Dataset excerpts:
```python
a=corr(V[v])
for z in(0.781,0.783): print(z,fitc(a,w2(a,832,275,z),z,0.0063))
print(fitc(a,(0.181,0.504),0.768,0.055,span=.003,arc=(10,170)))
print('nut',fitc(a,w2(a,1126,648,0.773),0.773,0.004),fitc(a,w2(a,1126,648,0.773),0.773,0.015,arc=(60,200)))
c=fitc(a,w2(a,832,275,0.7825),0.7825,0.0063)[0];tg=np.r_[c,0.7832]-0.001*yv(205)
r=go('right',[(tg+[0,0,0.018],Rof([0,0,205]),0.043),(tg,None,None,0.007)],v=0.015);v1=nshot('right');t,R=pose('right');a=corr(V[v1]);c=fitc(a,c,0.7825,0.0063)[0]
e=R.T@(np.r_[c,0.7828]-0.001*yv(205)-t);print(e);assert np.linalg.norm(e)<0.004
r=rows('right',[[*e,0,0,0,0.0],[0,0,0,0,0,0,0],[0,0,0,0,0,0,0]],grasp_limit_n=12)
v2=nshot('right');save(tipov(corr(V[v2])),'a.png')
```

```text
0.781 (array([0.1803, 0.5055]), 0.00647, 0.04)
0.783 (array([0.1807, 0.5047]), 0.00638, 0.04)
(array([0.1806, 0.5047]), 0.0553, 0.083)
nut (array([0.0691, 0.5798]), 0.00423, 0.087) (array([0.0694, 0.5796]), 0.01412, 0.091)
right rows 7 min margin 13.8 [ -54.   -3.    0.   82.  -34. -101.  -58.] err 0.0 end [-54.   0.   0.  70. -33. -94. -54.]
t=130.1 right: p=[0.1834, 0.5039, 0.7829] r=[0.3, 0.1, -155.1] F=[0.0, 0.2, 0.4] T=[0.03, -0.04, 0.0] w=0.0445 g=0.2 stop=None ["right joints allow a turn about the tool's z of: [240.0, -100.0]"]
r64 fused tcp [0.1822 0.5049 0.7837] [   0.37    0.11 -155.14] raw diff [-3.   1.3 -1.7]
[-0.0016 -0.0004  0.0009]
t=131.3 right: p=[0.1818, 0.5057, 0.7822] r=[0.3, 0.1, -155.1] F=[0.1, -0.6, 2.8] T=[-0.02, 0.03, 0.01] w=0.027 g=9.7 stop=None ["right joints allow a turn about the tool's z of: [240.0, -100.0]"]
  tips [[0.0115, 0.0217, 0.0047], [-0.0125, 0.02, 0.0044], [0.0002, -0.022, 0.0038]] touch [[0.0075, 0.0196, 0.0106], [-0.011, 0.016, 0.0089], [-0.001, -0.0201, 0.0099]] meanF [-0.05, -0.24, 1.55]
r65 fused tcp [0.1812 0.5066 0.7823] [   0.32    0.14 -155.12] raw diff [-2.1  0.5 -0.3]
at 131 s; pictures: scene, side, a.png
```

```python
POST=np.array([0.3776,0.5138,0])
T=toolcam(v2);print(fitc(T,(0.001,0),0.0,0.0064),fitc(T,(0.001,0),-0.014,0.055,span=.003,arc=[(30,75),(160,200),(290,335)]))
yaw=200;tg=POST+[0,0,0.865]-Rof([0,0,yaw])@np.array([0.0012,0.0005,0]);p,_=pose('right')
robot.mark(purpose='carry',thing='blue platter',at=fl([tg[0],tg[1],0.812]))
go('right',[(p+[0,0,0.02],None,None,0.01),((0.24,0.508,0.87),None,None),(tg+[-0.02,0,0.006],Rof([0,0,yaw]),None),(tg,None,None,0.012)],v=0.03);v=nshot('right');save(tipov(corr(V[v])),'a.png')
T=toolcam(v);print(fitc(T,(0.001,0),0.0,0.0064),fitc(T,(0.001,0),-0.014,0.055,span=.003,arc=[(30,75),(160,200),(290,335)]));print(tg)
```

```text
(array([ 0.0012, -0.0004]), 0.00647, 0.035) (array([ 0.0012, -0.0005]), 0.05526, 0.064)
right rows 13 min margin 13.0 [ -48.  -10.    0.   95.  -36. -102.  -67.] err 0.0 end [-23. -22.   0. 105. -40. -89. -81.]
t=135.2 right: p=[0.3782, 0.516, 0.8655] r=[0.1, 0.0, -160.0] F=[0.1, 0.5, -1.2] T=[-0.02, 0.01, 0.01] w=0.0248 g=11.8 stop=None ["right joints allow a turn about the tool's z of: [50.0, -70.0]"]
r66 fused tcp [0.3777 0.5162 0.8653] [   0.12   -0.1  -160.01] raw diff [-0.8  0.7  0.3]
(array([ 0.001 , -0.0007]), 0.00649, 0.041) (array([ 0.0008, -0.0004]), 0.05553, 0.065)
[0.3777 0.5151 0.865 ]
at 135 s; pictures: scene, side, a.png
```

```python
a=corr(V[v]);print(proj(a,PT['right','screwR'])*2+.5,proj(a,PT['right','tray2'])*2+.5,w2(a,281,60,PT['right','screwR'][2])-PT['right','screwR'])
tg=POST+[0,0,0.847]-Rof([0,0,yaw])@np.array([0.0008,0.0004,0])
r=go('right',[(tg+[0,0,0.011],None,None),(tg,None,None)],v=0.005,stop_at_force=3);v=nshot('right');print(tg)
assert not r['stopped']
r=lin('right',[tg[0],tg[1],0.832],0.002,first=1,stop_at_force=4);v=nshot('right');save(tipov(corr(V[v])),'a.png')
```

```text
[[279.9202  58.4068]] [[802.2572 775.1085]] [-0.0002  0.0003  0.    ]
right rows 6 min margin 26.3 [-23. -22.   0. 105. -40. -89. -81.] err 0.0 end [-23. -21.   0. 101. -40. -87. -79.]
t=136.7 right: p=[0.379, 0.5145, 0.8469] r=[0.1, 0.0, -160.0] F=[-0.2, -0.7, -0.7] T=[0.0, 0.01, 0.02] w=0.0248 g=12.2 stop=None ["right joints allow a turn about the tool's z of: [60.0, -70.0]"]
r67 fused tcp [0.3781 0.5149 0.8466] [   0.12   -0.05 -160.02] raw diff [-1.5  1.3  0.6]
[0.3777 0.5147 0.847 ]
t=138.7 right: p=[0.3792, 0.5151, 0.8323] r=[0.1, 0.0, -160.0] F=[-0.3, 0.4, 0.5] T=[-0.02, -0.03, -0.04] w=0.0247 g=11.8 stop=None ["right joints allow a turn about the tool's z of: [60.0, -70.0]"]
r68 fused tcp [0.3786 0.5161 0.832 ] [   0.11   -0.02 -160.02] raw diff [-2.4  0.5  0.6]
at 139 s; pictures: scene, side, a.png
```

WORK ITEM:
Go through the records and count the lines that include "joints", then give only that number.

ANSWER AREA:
5